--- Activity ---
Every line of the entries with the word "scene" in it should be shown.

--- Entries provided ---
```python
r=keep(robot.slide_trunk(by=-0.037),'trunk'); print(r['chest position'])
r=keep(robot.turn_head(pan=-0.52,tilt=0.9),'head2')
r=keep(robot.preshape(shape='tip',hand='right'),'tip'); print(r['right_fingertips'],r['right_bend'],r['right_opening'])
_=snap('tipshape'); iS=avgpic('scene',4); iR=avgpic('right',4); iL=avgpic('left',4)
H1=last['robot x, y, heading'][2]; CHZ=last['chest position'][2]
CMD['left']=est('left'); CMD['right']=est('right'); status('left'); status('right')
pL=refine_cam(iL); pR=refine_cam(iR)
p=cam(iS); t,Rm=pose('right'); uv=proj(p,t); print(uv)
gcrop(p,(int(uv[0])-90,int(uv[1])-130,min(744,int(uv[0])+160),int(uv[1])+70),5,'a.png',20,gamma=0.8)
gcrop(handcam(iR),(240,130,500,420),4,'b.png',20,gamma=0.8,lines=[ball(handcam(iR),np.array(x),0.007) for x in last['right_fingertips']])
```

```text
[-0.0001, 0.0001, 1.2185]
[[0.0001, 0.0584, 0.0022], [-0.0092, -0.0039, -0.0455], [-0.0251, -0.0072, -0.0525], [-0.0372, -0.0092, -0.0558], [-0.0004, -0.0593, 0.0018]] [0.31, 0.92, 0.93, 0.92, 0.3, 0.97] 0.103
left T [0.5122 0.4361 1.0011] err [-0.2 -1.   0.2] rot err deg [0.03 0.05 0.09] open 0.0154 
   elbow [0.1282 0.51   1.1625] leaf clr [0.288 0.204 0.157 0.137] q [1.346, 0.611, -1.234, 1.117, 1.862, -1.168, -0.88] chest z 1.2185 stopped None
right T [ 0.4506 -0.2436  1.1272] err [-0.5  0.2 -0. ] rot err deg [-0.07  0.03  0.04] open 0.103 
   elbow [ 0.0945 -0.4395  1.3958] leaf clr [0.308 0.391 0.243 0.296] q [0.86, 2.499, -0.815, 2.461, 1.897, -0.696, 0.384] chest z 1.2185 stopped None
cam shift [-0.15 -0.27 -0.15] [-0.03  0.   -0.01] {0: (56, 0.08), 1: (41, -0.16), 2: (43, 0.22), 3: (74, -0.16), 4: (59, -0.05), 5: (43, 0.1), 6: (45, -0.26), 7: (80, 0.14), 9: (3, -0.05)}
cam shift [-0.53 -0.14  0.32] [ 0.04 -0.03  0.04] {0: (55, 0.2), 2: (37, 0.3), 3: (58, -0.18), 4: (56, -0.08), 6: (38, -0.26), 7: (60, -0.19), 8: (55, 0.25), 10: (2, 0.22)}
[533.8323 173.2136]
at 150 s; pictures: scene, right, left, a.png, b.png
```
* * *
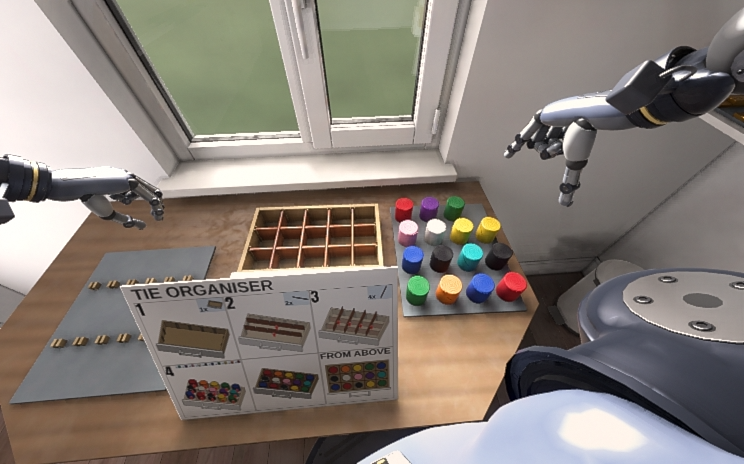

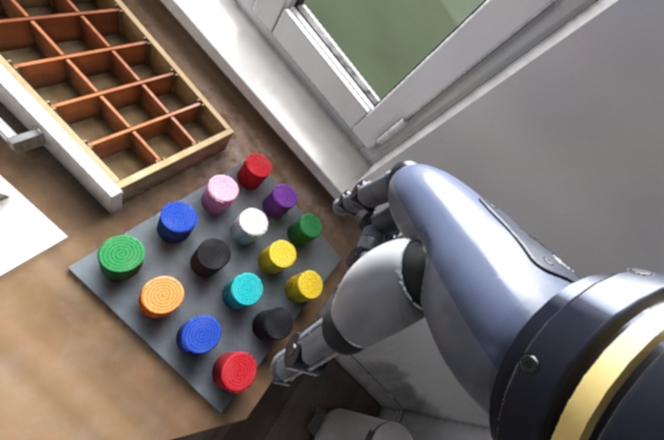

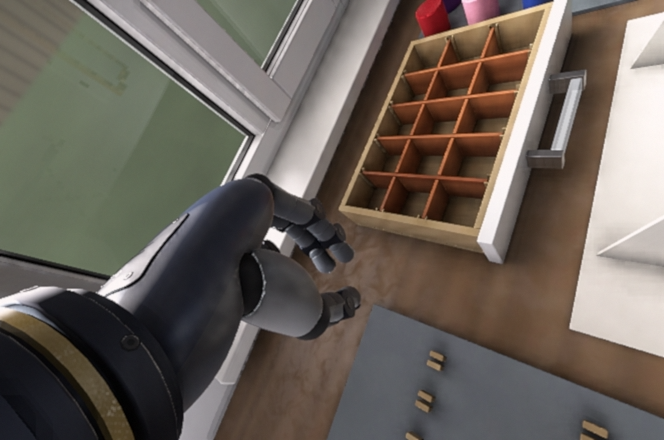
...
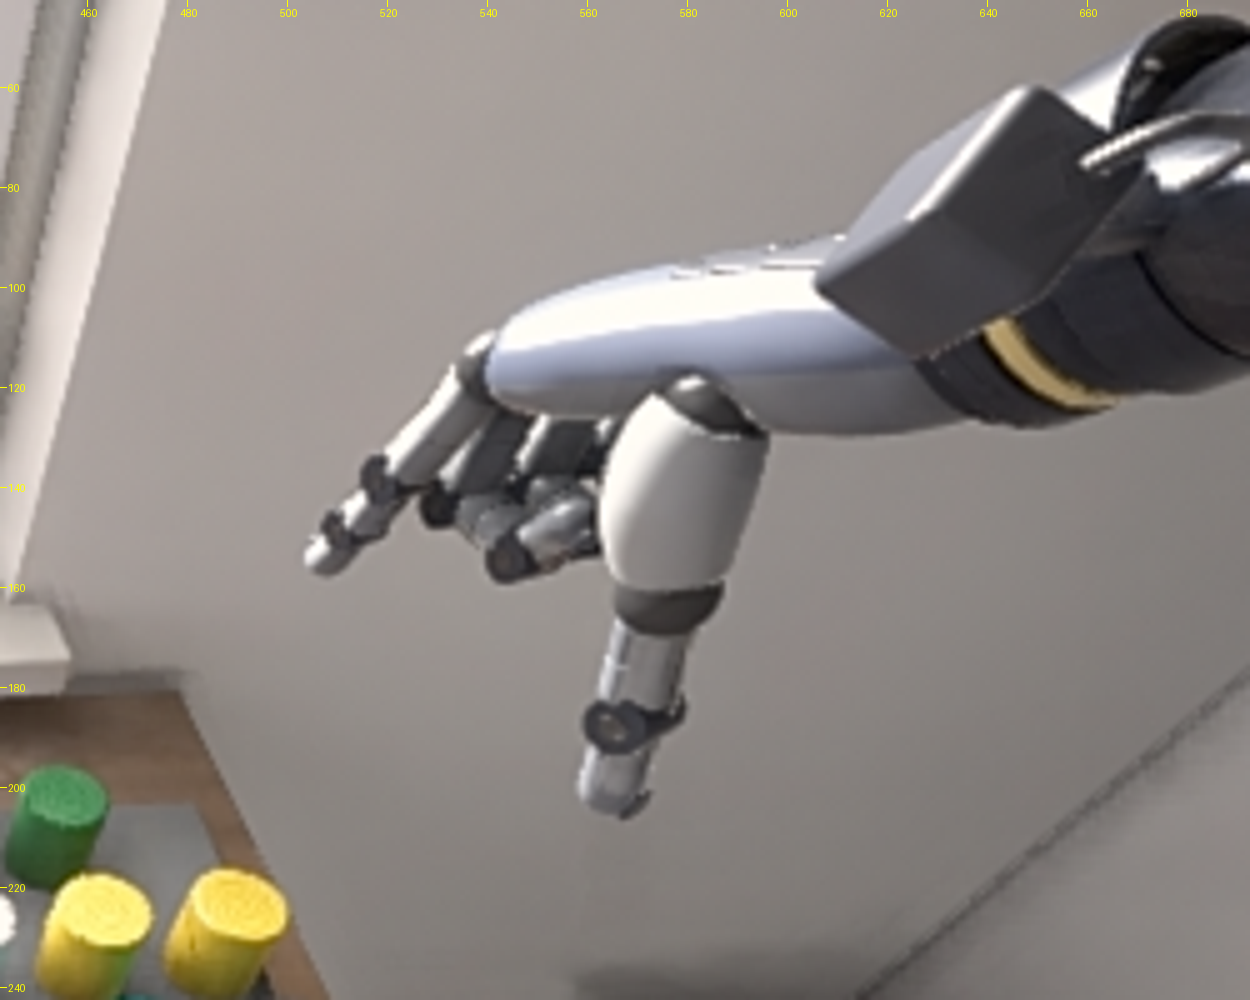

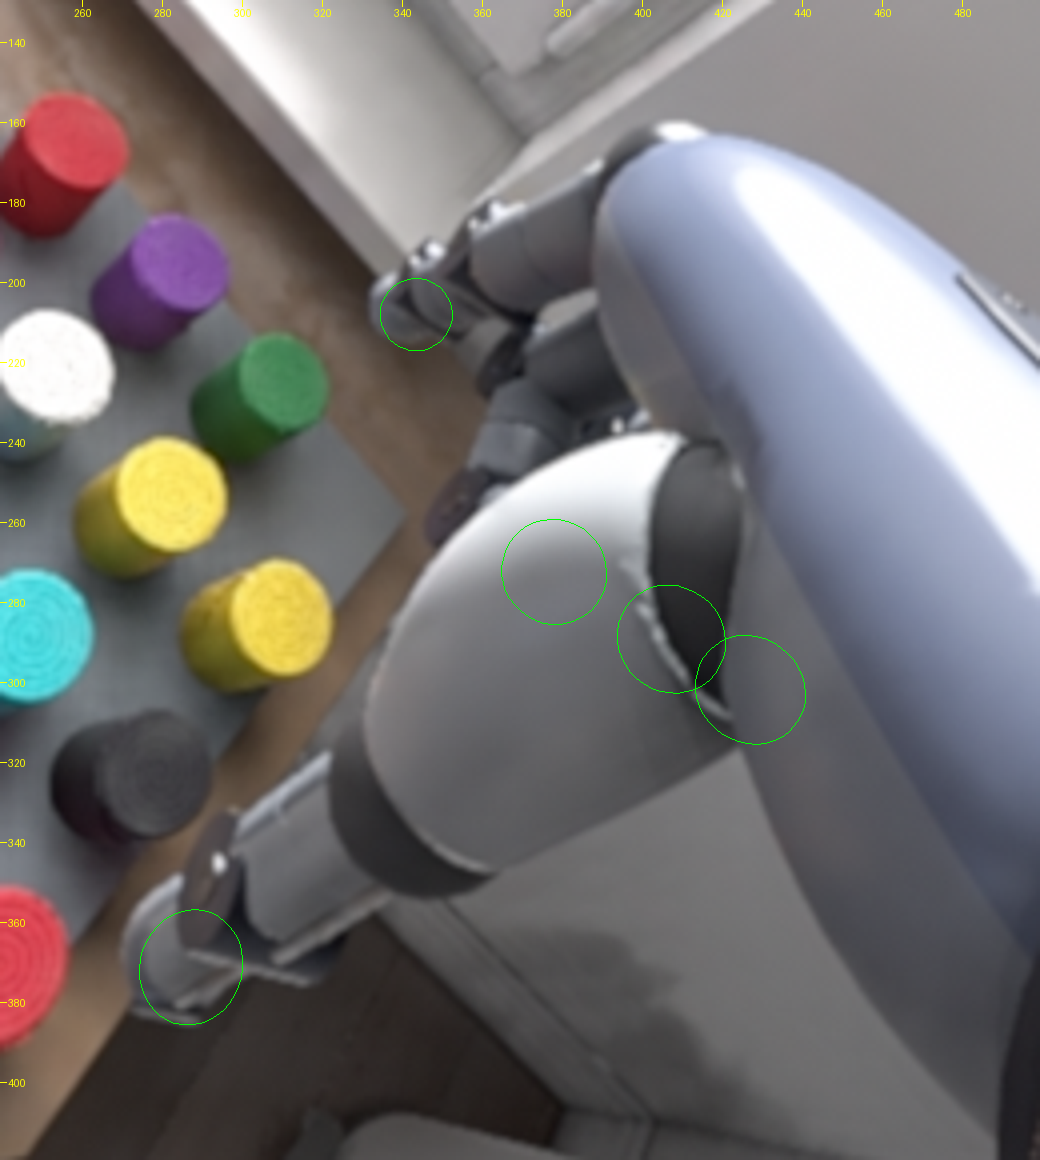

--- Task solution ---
_=snap('tipshape'); iS=avgpic('scene',4); iR=avgpic('right',4); iL=avgpic('left',4)
at 150 s; pictures: scene, right, left, a.png, b.png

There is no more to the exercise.